Not my question, but Kester Brewin’s question the other day. Kester of The Complex Christ. Kester who muses while asking the question,

I’m really not sure anymore. Not that I particularly used to be, though it’s something I’ve enjoyed doing myself in the past.

And that’s what worries me: people who do it, enjoy it. The select chosen few get their weekly 20 minutes to show us how clever they are at public speaking.

If we were serious about discipleship, would we have sermons? Clearly not. No discussion. No interruption. No comeback. No further comment. I’m not trying to be crude or sensational, but I do wonder sometimes if it is really rather akin to spiritual masturbation.

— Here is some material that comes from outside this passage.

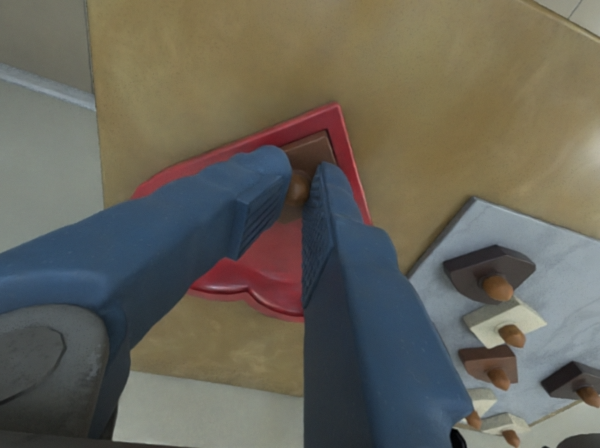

Hey, Kester said it, not me. But it does make me wonder — I think he’s got a point here. The discussion of preaching and of the role of the sermon is a recurring theme around here…. that is to say, it has been mentioned here in the past. It seems a little absurd that each time the church congregates, that one predetermined guy in the room “has the goods” for everyone there, every time. Hey, this one isn’t just my idea either. Not that I’ve never heard a good sermon, or even that I’ve never been surprised how deeply some people can be impacted by it, but it often seems to me that the person who gets the most out of the sermon can tend to be the preacher.

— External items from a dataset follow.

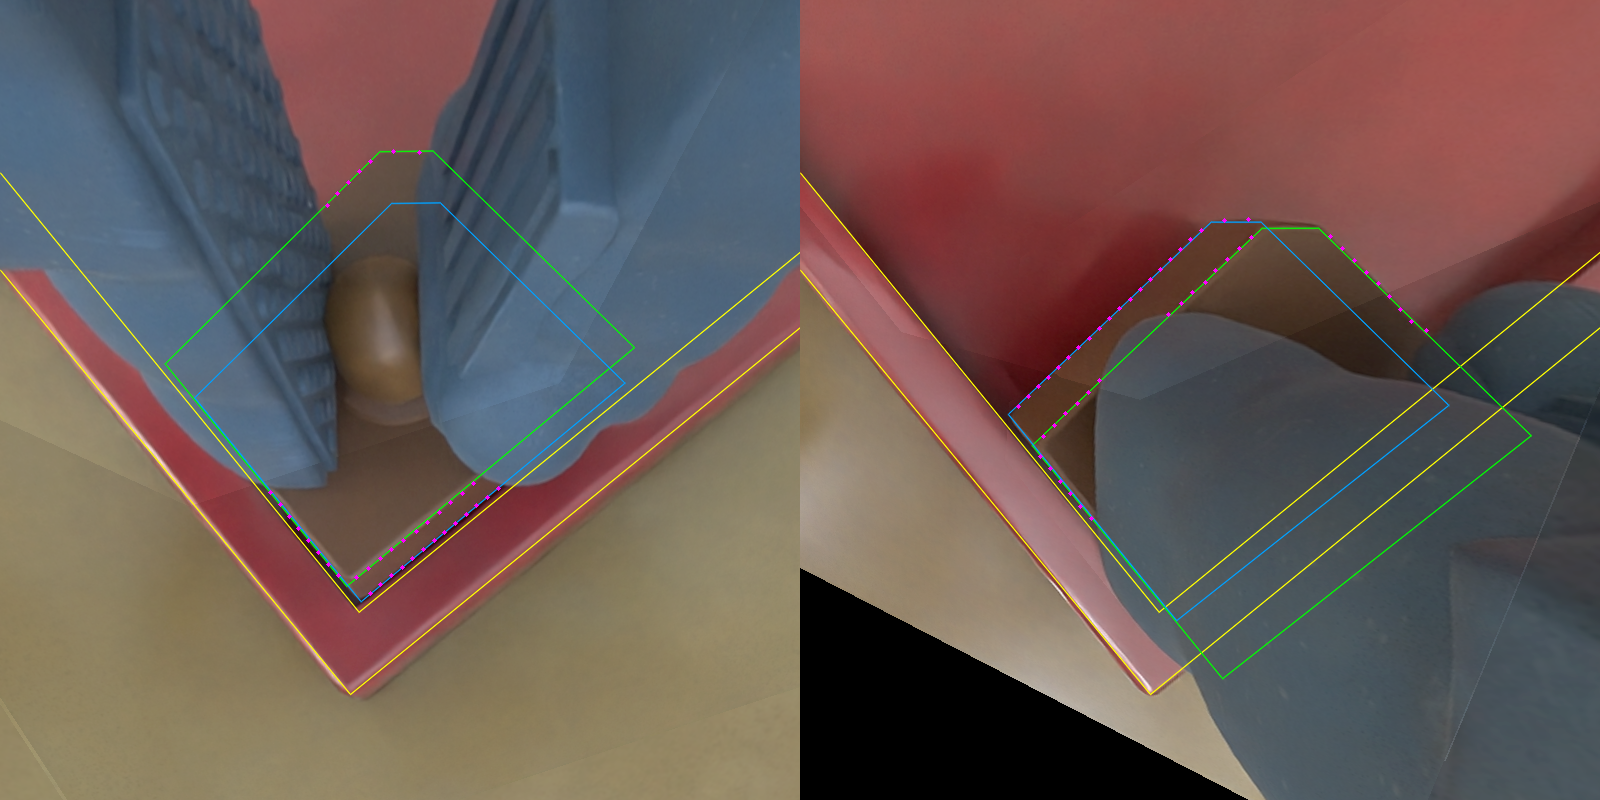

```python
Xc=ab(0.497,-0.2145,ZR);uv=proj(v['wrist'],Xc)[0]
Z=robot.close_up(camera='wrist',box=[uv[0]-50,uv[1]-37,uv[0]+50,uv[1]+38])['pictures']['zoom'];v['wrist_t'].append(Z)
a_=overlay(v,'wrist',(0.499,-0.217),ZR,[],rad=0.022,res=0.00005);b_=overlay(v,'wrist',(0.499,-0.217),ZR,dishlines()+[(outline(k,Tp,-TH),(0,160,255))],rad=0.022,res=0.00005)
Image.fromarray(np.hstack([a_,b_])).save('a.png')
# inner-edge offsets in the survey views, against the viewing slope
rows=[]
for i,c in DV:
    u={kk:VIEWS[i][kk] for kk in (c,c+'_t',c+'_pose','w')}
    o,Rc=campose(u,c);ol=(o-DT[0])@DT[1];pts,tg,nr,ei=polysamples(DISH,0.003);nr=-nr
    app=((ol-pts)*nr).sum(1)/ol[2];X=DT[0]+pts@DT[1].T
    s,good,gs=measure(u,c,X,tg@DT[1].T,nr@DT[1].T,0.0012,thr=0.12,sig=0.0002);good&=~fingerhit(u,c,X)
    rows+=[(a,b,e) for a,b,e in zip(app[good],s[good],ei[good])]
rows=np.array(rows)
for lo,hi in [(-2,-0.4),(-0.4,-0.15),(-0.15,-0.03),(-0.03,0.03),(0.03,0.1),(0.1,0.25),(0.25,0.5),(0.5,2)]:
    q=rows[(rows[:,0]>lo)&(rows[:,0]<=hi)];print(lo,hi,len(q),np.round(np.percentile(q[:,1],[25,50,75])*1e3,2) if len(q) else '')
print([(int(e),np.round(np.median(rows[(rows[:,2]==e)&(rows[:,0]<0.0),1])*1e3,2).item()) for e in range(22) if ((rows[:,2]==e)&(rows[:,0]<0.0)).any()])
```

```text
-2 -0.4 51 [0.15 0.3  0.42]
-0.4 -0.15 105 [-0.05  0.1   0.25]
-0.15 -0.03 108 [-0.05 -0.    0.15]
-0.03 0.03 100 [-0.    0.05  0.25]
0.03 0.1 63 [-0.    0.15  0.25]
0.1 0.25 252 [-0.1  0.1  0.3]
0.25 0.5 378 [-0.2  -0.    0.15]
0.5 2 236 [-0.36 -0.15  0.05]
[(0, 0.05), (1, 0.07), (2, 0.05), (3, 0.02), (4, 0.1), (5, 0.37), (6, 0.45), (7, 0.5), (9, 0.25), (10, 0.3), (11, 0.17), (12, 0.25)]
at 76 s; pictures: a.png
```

22 Responses to “Can Anyone Tell Me What Preaching Is For?”

  1. soulpastor Says:

    Hey

  2. soulpastor Says:

    Hey, you are getting personal now…wait not just you, but others. It makes me wonder than if we need sermons at all? Why? Heck ya…let’s just let everyone read what they want to into scripture…forget the point of studying…if scripture is so easy to understand then why do people “ask the pastor, elder, prof?” Not to say that they have the answers but there is still an implied trust there. Sorry for the outburst.

    I can understand the frustration of people having to listen to a talking head(especially mine), but in the same breath…does that not spark the brain waves. After all everyone watches the TV for an hour and then they talk about what they watched for days. Preaching is a primer to discussion and interaction.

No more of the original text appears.